Bang! Bang! Bang! Beating on the door, pleading to my mother to open it. “These
my boys just like they is yours!”
He was on his way home from drinking, gambling, philandering, or some
combination thereof, squandering money that we could have used and wasting time
that we desperately needed. Sometimes he was a stone’s throw from our house in
rural northern Louisiana. As a parting gift, he would drop by to bless us with
an incoherent 30 minutes of drunken drivel, crumbs that I hungrily lapped up,
time that would be lost to him in the fog of a hangover by the time day broke.
It was as close as I could get to him, so I took it.
It was the late-1970s. My parents were separated. My mother was now raising a
gaggle of boys on her own. She was a newly minted schoolteacher. He was a
juke-joint musician-turned-construction worker.

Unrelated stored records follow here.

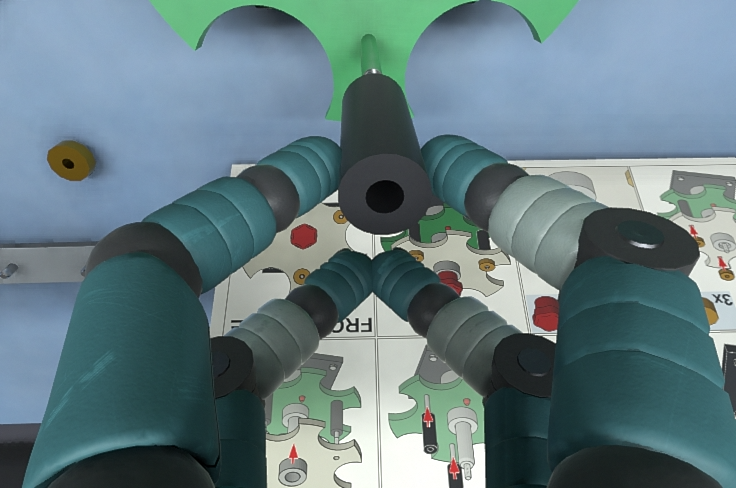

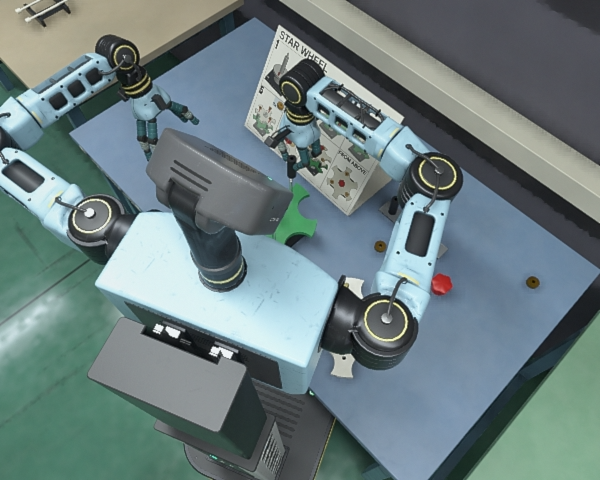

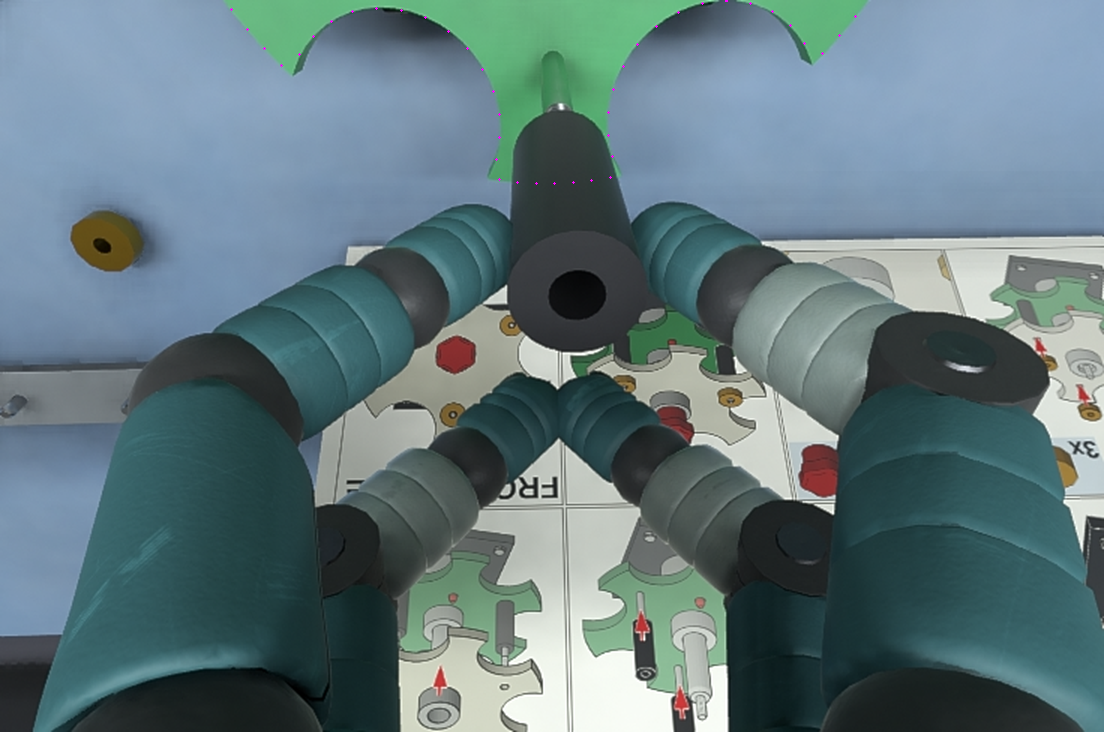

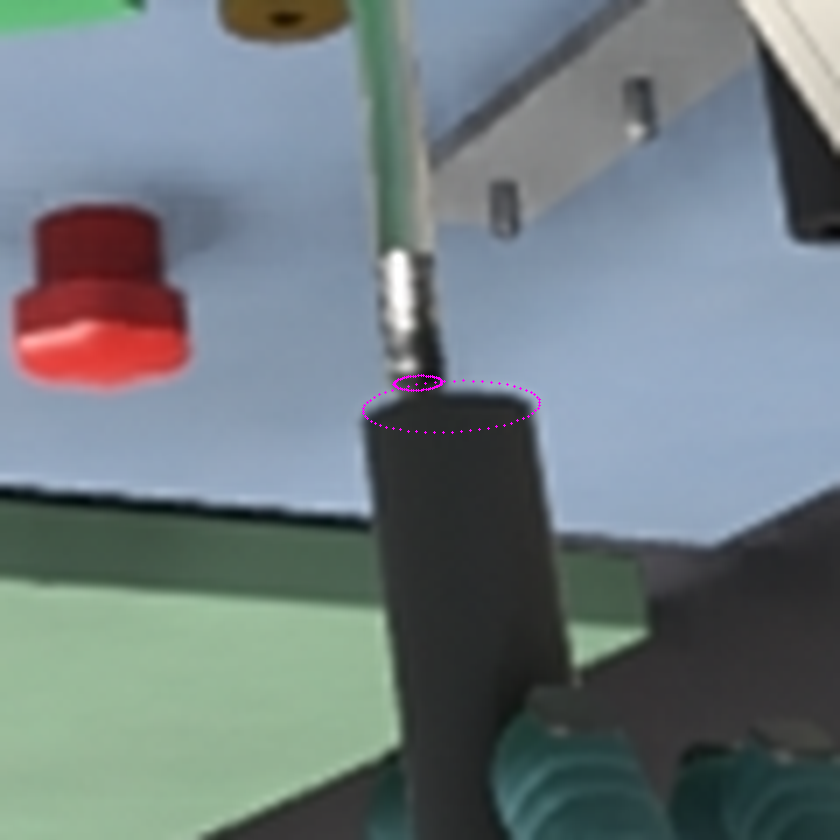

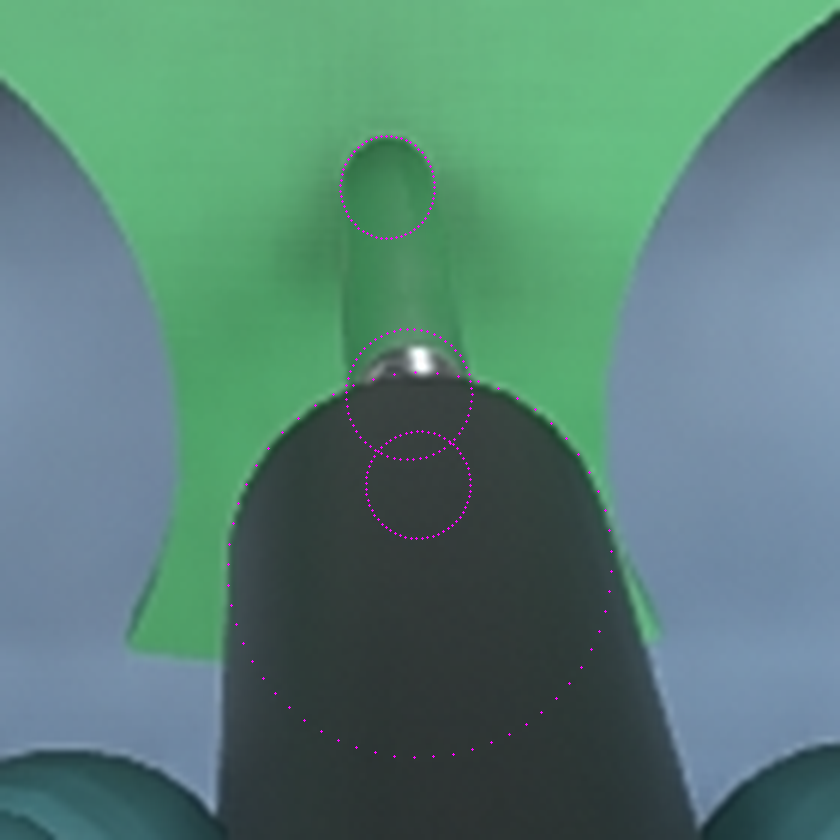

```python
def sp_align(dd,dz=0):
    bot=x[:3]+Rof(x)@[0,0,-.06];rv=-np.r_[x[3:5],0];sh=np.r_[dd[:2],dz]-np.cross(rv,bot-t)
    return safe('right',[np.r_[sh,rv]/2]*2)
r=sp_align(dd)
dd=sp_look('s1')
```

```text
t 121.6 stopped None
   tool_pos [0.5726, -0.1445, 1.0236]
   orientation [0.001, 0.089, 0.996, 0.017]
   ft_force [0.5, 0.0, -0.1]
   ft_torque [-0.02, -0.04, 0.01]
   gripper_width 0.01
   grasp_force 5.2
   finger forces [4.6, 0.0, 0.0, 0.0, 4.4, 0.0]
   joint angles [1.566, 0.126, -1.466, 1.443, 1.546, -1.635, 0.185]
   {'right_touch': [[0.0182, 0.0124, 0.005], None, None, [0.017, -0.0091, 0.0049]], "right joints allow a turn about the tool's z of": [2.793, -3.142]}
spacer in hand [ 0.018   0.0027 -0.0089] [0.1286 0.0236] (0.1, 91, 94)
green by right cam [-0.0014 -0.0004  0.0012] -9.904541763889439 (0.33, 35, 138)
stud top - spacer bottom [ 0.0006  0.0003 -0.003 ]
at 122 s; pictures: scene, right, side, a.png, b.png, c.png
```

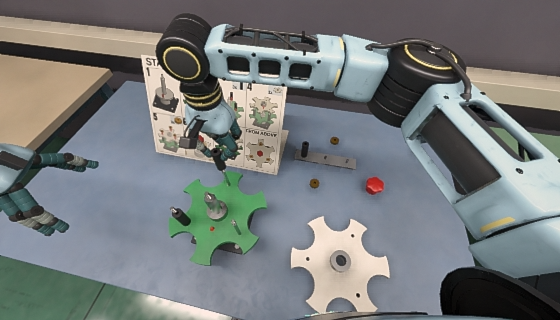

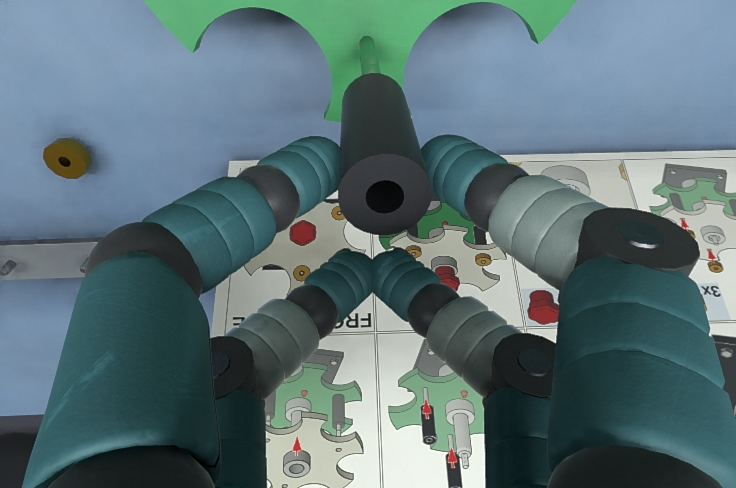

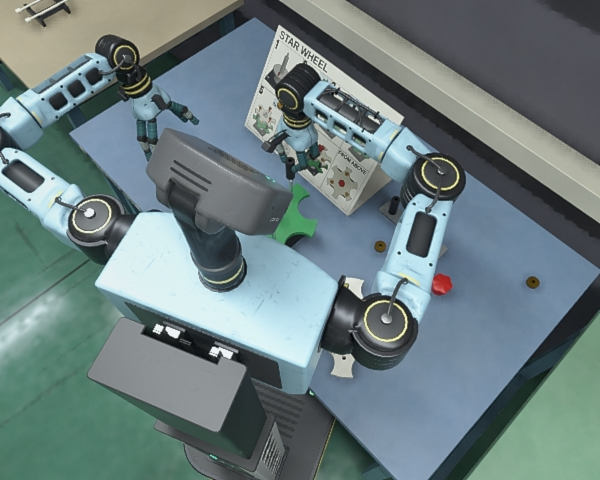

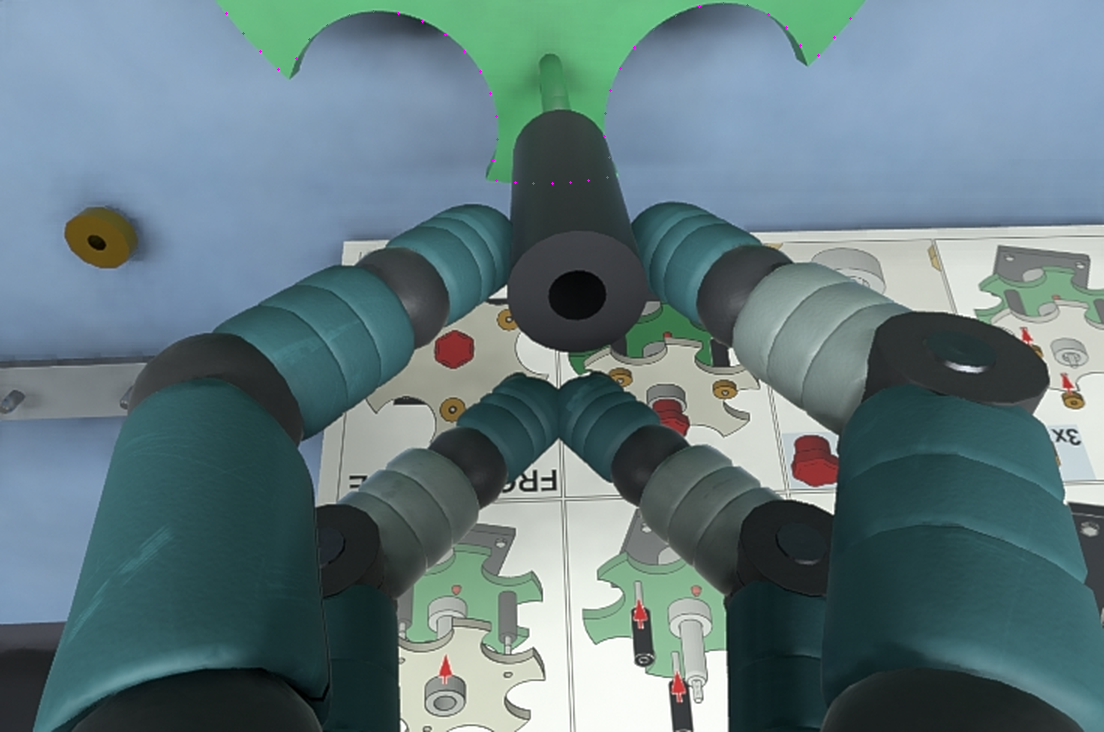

He spouted off about what he planned to do for us, buy for us. But the slightest
thing we did or said drew the response, “you jus’ blew it.” In fact, he had no
intention of doing anything. The one man who was supposed to be genetically
programmed to love us, in fact, lacked the understanding of what it truly meant
to love a child — or to hurt one.
To him, this was a harmless game that kept us excited and begging. In fact, it
was a cruel, corrosive deception that subtly and unfairly shifted the onus of
his lack of emotional and financial investment from him to us.
I lost faith in his words and in him. I stopped believing. Stopped begging.
Stopped expecting. I wanted to stop caring, but I couldn’t.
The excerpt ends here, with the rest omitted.